I take her to Caribou for some Mom and Natale time (and caffeine and m&m cookies) (Good Mommy!)

We go to the grocery store and I pull out of the aisle to show her a scary Halloween mask, let her touch it and wear it so she won’t be scared if she sees them on someone, then took her picture so she could see (good mommy)

Let the m&m cookie be her lunch (bad mommy)

Take her to my mom’s to spend the night and am told upon picking her up that her pajamas were too small and left little elastic marks on her arms and then argued with my mom that they weren’t too small (bad mommy, silly daughter)

While at mother in laws to watch the football game, father in law cuts Natalie’s hair (Bad Bad Father In Law!!!)

Jason told his dad it wasn’t that bad and said we shouldn’t be that mad (good son, bad husband).

I’m typing again while Natalie is taking a nap at 6pm while Dora’s on again (bad, dumb mommy).


4 Responses to "Bad Mommy"

Haha, fantastic. I love this experiment. Very true.

We sometimes do things we know we shouldn’t, but the kids, they’re way ahead of us in the energy department and we, it’s been a long day and you’re so dog tired, take the lax approach, even though the little angel on the shoulder is crying bad bad bad while the devil capers do it do it do it, then you see their kiddie little eyes glaze over in front of the television as your eyes glazes as well over from sheer exhaustion, and before you know it the trim living room is everything but and you go oh damn, stagger to the stove and whip up some subpar culinary delight and still waking you drag them to dinner your eye on the clock, thinkin you shouldn’t feel this, but as you think this, your eye still wanders over to the clock and you yearn to flip it over, knowing well enough a watched pot doesn’t boil and lo the magic hour is reached finally, your spirits lighten up just a bit though there’s still a good half hour of wrasslingtude then it’s that time, the hour is up, passed, and you sprawl on the couch, nursing a book, wondering that its a bit too quiet.

so again, I know it took forever to respond, but I wonder how you get it so right with the scene you lay out, especially the end…it being too quiet, when all you’ve been wanting is some rest…personal experience or imagination?

Arent we all good and bad at the same time. What is good for me might be bad for you. We have to give and take. I think you are great mom. Natalie adores you … and in the grand scheme of things isnt that what is important. Oh and the haircut well it could be worse!!! hehehe

(If weren’t aware, you can look in your dashboard and click ‘My Comments.’ It will take you to the recent comments you’ve made and the most recent replies to these comments as well).

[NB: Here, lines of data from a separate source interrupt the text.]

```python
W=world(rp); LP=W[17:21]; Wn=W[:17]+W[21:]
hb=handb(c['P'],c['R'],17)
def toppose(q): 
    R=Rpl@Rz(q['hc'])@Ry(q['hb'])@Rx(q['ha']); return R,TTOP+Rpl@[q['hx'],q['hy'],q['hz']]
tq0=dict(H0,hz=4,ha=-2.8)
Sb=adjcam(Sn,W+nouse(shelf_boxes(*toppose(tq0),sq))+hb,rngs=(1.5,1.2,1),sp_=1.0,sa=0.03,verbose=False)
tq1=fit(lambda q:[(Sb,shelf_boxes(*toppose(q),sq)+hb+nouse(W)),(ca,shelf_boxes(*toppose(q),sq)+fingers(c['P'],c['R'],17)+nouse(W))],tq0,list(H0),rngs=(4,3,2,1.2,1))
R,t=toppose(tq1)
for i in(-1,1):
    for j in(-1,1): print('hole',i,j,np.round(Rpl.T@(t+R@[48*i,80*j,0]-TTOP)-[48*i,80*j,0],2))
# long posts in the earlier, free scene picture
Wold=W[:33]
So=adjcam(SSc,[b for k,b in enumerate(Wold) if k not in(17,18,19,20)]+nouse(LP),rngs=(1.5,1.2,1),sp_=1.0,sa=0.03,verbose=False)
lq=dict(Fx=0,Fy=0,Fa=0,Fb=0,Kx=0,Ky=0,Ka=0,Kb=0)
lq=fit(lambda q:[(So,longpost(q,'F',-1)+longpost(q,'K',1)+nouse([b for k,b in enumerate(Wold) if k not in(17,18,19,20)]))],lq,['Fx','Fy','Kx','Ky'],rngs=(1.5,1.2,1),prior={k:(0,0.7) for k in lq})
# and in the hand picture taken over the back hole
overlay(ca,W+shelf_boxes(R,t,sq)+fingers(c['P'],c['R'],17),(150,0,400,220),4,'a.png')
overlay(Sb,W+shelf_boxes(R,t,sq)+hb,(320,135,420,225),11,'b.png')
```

From experience. I was a dad for one year. Not a biological father, but I was there. The boy was two when I started dating his mother, and that age is a really fun age in children because you can see how much information they take in, and you’re able to laugh at how they try to decipher it. It’s especially tiring because the whole thing takes up your itme and energy. Trenton was especially fun because he’s proficient in sign language, it being his first language. He was born deaf, as I was, and his grasp of the language was incredible.

Things didn’t work out with his mother, and not long afterwards I started dating another mother, which I am currently in a long term relationship with aims of lifelong matrimony, with two girls aged 5 and 8. (I’ve been accused of being a MILF hunter, which isn’t true! Things happened the way they did. Nobody ever expected anything like this). These ages, plus them being girls, was a completely different experience for me, but that didn’t make it any less a learning experience. We’ve just got a puppy as well, a Labrador and Alaskan malamute mix, and shit, it feels like toddlerhood all over again!

Life’s weird like that. I never saw myself doing this.